Gluten-Free, Dairy-Free Sriracha Deviled Eggs

How about a spicy twist to the perfect party dish? Seasoned and creamy deviled eggs infused with everyone’s favorite—Sriracha sauce.

If we’re being completely honest, Sriracha is delicious on everything and I eat it on everything! I couldn’t resist adding this crowd-pleaser to my Father’s Day menu. Then garnished with chopped cilantro and you’ve got yourself a winner!

Looking for something more traditional, try our Classic Deviled Eggs.

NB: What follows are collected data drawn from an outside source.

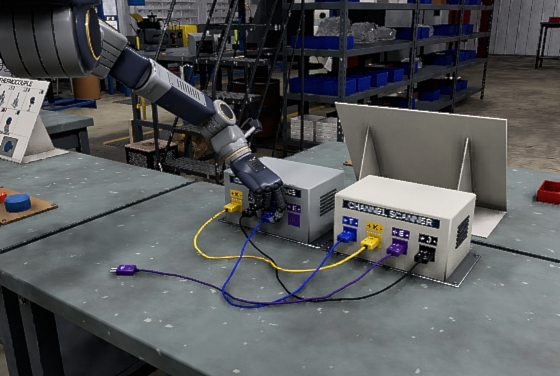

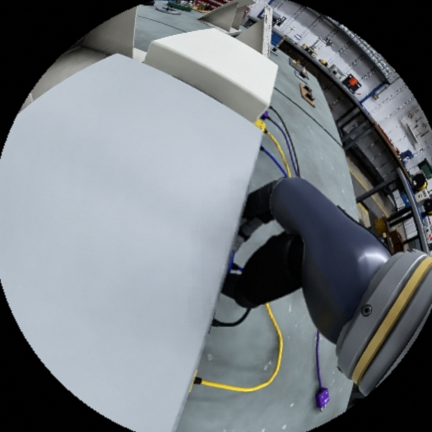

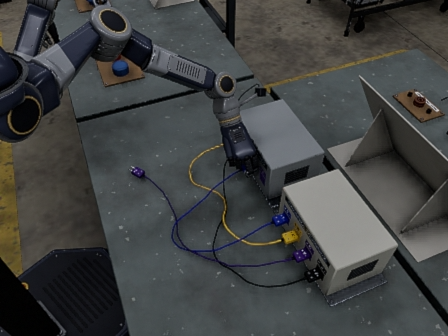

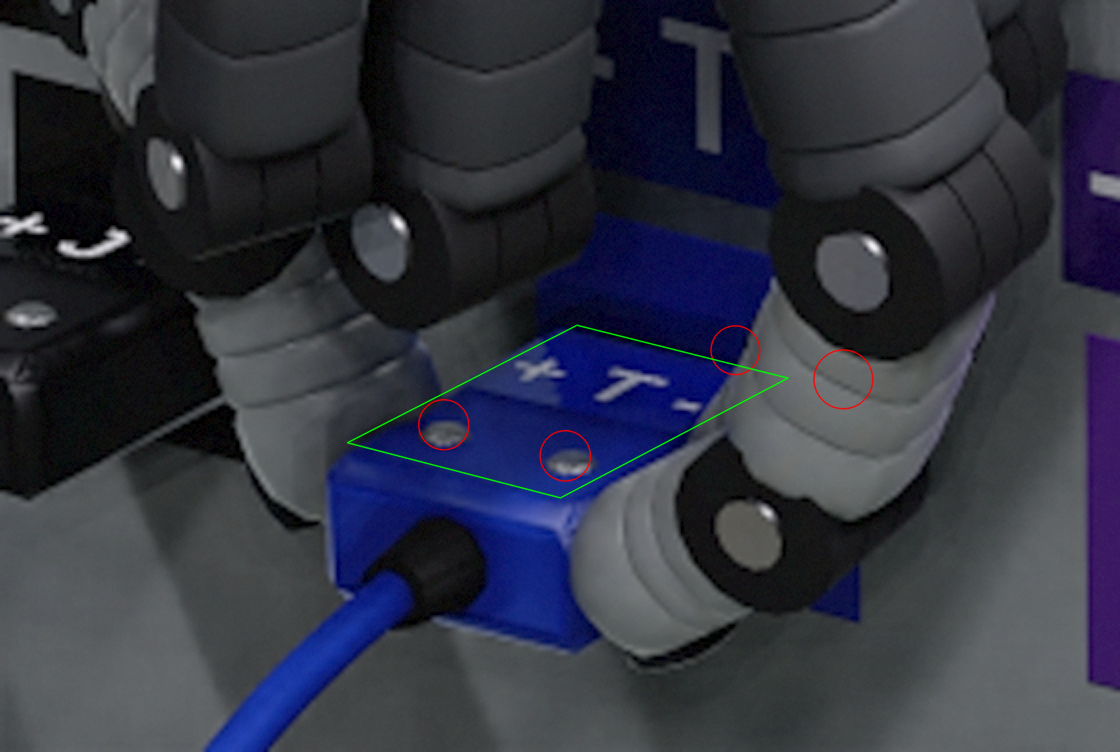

  • 1 dozen hardboiled eggs
  • 1/2 cup mayonnaise
  • 2 1/2 - 3 tsp Dijon mustard
  • Dash of white vinegar, to taste
  • 1/2 - 1 tbsp Sriracha sauce, additional to preference
  • Salt & pepper, to taste
  • Cayenne pepper, to taste
  • Sweet paprika for garnish
  • Fresh cilantro, chopped for garnish


  1. Make hardboiled eggs.
  2. Peel the eggs then pat dry.
  3. Cut the eggs in half lengthwise. Carefully remove yolks, transferring them to a small food processor. If you don’t have a processor, transfer the yolks to a small mixing bowl.
  4. Place egg whites on a serving dish.
  5. Add mayonnaise, mustard, vinegar, and Sriracha to processor or mixing bowl then pulse or whisk until desired consistency is reached.
  6. Season with salt, pepper and cayenne.
  7. Fold in relish.
  8. Adjust seasonings to taste.
  9. Using a teaspoon or small pastry bag (a small ziplock with the corner cut off works great too), fill each egg white with yolk mixture.
  10. Garnish with paprika and chopped cilantro then serve.